The challenge is that most consumer wearables are not validated as aging biomarkers. They capture steps, heart rate, and sleep duration reasonably well. Whether the derived metrics — “fitness age,” “readiness score,” “stress level” — add meaningful aging information beyond raw activity data is largely unestablished. These are wellness features, not clinical aging tools.
Voice and cognitive digital biomarkers
A smaller but active area of research examines whether aging signatures can be extracted from speech patterns and cognitive tasks performed on digital devices. Voice characteristics change with age — vocal fold stiffness, breath support, and prosodic patterns all shift. Cognitive processing speed, measured in milliseconds on reaction time tasks, declines predictably with neurological aging.
These approaches are genuinely interesting as monitoring tools. But they face the same core problem as other digital biomarker research: correlation with age is well established, and incremental prediction of health outcomes beyond chronological age is far less established. A voice-age estimate that correlates with your calendar age is not the same as a tool that tells you whether your brain is aging faster or slower than expected.
How digital biomarkers relate to molecular clocks
It is worth being explicit about the relationship between digital and molecular aging measures, because they are often grouped under the same “biological age” umbrella when they are actually measuring quite different things.
Molecular clocks — epigenetic, glycomic, proteomic — measure changes at the cellular and subcellular level that are directly tied to the mechanisms of biological aging. They have been validated in large longitudinal cohorts and predict mortality and disease risk independently of chronological age. The validation work has been done, and it is substantial.
Digital biomarkers mostly measure downstream consequences or correlates of aging: how the biology manifests visually, functionally, or behaviorally. This is not inherently less valuable — functional aging matters enormously for quality of life — but it is a different layer of measurement with different validation requirements.

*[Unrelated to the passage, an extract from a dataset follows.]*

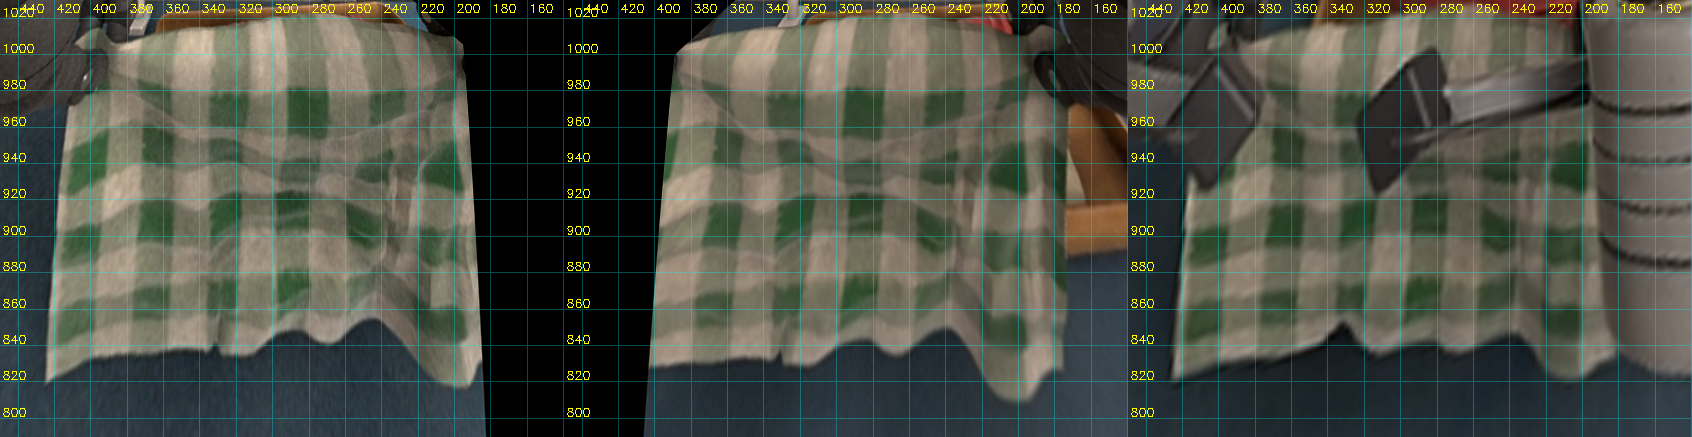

Treating a facial AI score or a wearable fitness age as equivalent to a validated epigenetic clock conflates two very different levels of evidence. The molecular layer currently has the stronger scientific foundation.
What this means for how you use these tools
Digital aging tools — including consumer apps that estimate your “biological age” from a selfie or your step count — can be engaging and motivating. There is nothing wrong with using them. But understanding what they do and do not measure prevents you from drawing conclusions the evidence does not yet support.
If you want a rigorous, scientifically validated measure of your biological aging rate, the current evidence points toward second-generation epigenetic clocks (GrimAge, DunedinPACE) or glycomic clocks (GlycanAge) measured from a blood sample. See how validated tests compare.
Digital biomarkers are likely to become more rigorous as the research matures. Multi-modal approaches — combining facial data, gait analysis, voice, and cognitive task performance — may eventually provide a non-invasive picture of biological aging that is more accessible and more longitudinally dense than periodic blood-based testing. The research is real and worth following. It is just not there yet.